St. Thomas seniors Chris Cho and Harrison Muller have developed a unique clothing brand that features themed collections.
Muller and Cho connected with the streetwear-meets-punk/grunge look and decided to combine it with their own styles. Their brand focuses on creating unique pieces and building a community.
“BlestSinners was a way for us to put the way that we felt as an individual into sort of a brand so that other people could be a part of it,” Muller said.
The name of the brand is an oxymoron: the concepts of blessed and sinner contradict each other.
“Everyone is born as a sinner and everyone sins, but we consider ourselves to be blessed,” Cho said.
“Looking around at a place like St.
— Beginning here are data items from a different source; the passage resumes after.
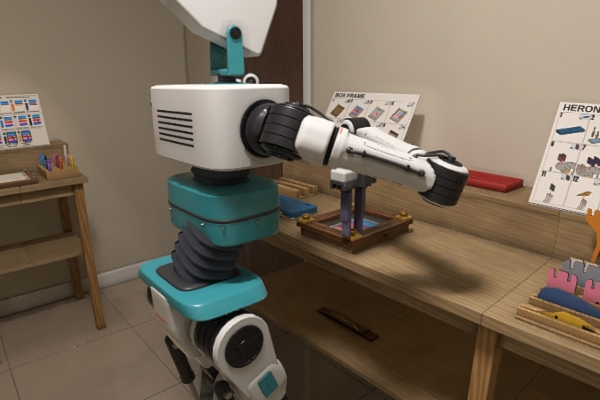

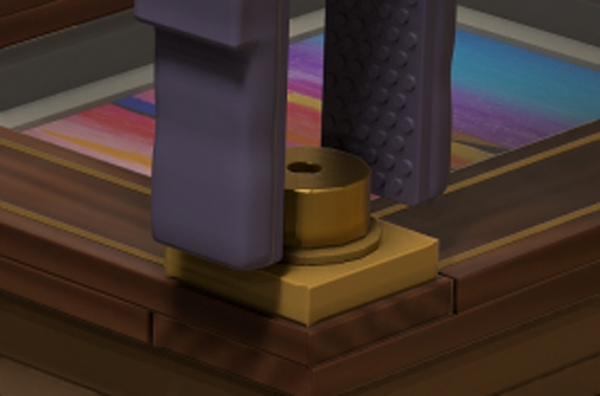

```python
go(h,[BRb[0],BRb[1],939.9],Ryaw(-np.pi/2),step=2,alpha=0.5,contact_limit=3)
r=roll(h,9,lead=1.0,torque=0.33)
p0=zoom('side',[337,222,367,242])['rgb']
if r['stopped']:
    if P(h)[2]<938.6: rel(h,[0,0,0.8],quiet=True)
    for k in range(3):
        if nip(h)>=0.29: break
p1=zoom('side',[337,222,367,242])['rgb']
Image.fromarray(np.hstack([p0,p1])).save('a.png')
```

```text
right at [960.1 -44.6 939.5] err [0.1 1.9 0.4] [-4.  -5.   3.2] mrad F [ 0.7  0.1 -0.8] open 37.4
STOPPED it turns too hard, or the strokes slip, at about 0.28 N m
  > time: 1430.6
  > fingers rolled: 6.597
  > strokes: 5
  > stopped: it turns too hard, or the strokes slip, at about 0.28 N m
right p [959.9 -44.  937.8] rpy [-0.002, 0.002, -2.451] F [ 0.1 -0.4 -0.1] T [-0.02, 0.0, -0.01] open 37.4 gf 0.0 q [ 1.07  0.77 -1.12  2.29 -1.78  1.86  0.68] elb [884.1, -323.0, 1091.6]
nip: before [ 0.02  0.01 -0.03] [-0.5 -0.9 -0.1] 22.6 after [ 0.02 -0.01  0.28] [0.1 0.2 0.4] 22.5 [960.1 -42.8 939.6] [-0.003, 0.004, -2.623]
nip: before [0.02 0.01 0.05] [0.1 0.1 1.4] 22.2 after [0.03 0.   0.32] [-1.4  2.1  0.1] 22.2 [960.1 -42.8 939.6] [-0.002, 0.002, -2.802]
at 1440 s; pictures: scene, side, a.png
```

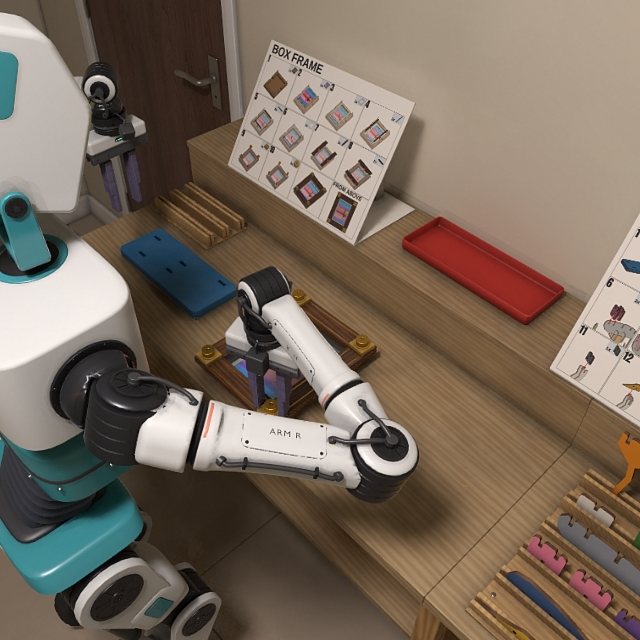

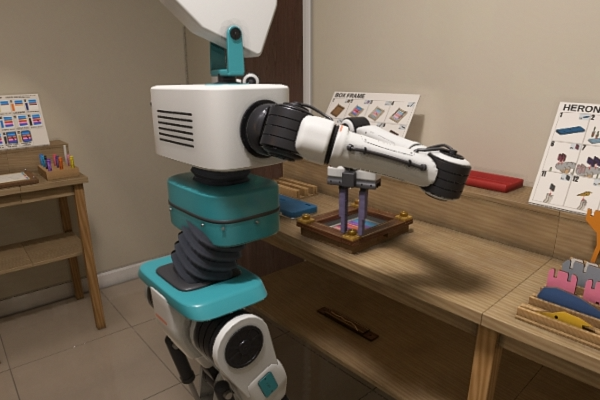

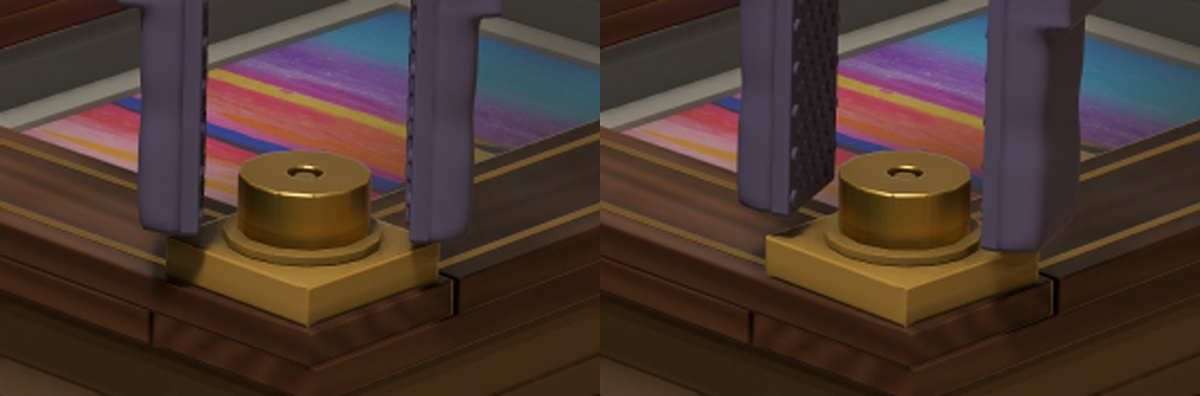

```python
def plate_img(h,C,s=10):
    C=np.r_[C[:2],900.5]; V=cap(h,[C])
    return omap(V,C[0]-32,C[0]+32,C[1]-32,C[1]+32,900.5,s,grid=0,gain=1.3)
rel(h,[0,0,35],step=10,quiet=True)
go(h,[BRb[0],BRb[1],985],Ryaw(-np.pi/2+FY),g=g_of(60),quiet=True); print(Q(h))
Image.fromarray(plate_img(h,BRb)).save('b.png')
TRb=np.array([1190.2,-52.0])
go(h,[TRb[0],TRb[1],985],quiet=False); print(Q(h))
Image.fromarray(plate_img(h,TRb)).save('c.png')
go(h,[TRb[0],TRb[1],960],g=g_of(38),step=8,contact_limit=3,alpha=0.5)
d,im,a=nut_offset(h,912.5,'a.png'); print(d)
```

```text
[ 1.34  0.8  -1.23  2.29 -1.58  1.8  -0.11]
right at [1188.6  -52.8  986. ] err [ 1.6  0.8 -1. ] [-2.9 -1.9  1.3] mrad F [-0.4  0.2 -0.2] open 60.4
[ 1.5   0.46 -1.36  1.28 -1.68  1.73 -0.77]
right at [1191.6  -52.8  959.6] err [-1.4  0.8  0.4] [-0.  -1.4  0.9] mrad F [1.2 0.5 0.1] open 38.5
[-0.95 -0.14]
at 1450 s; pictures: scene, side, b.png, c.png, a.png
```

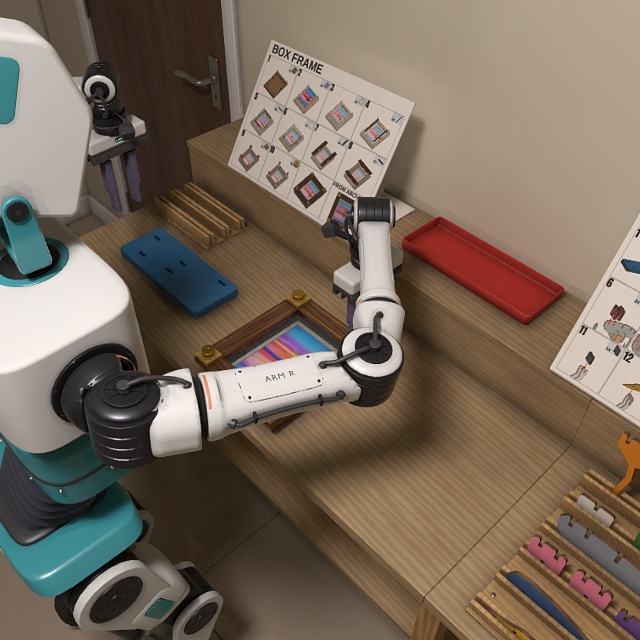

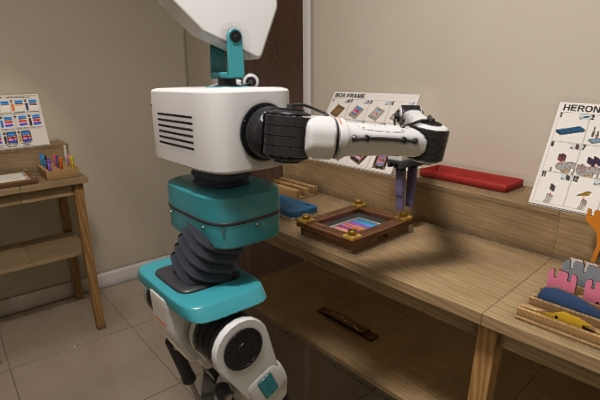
Thomas, we have so much to be thankful for, yet we mess up everyday and we always make mistakes,” Muller said. “But it’s just a more raw interpretation of live your life, you’re blessed, you’re a sinner but embrace that, take it one day at a time.”
Cho and Muller met during their sophomore year and bonded over their unique styles.
“Fashion and image is the first thing you notice about someone,” Muller said. “Me and Chris — we can tell right away like this is a dude I can for sure see myself hanging out with.”
Each piece has a red tag that represents the brand. The tag is sewn onto the piece where a regular clothing tag would go, but on the outside. It will say 1/8 or 1/16 so the wearer can know that the piece is only one out of eight produced.
“One of the biggest things that we try to focus on is making every single piece limited,” Cho said. “For the first public release, only eight T-shirts were released and those all immediately sold out.”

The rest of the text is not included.